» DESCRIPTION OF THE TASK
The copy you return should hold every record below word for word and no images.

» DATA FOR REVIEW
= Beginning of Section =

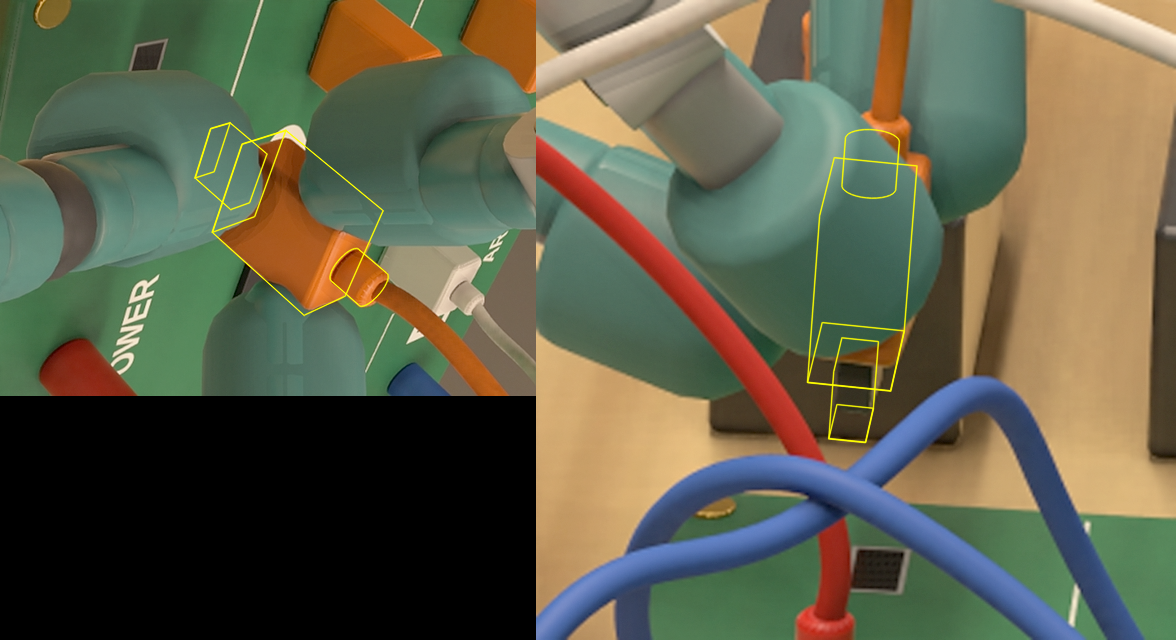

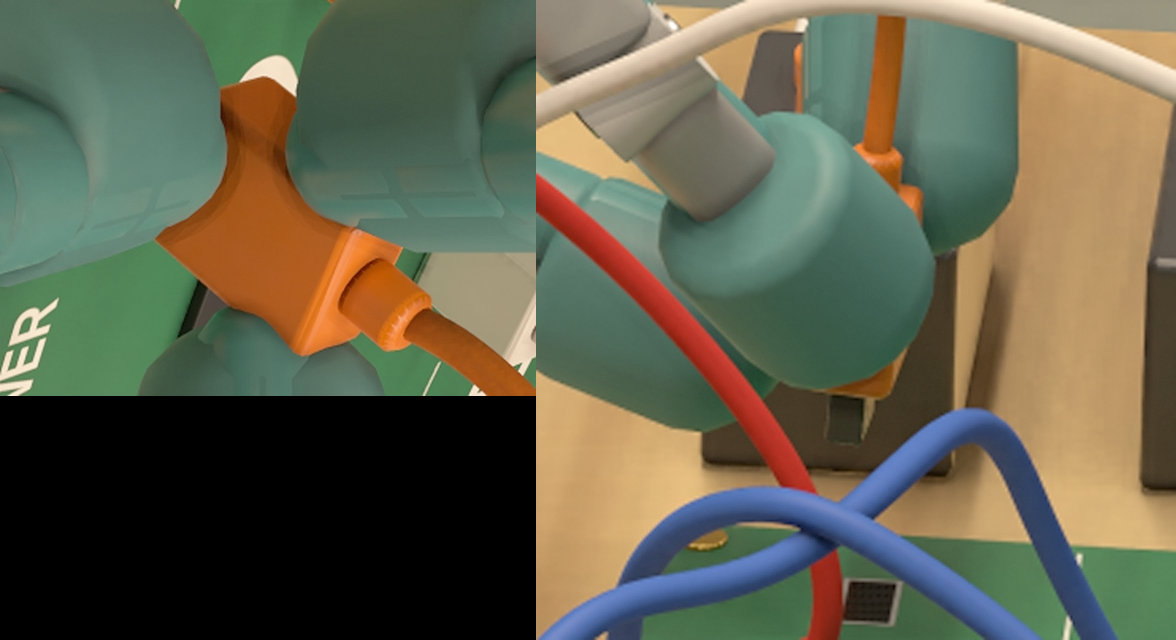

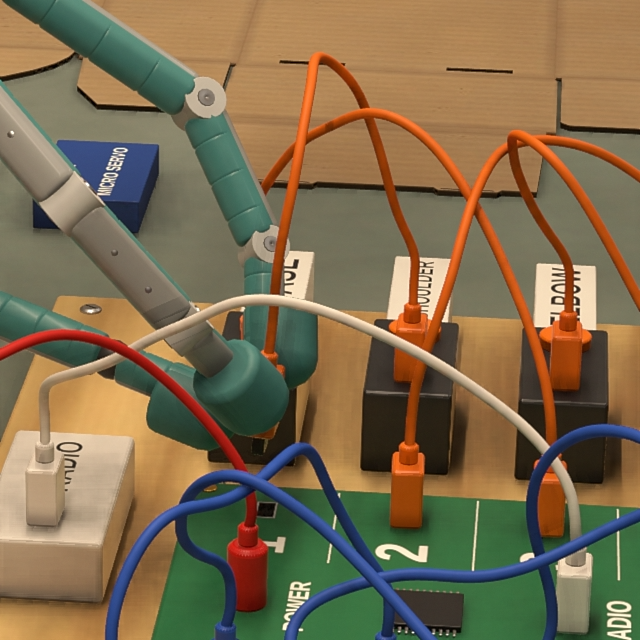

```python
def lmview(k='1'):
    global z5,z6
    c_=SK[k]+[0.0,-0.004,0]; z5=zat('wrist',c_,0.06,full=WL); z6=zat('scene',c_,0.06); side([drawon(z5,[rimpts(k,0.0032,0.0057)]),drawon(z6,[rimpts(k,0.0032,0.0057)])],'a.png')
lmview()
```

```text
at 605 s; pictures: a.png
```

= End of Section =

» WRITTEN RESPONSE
```python
def lmview(k='1'):
    global z5,z6
    c_=SK[k]+[0.0,-0.004,0]; z5=zat('wrist',c_,0.06,full=WL); z6=zat('scene',c_,0.06); side([drawon(z5,[rimpts(k,0.0032,0.0057)]),drawon(z6,[rimpts(k,0.0032,0.0057)])],'a.png')
lmview()
```

```text
at 605 s; pictures: a.png
```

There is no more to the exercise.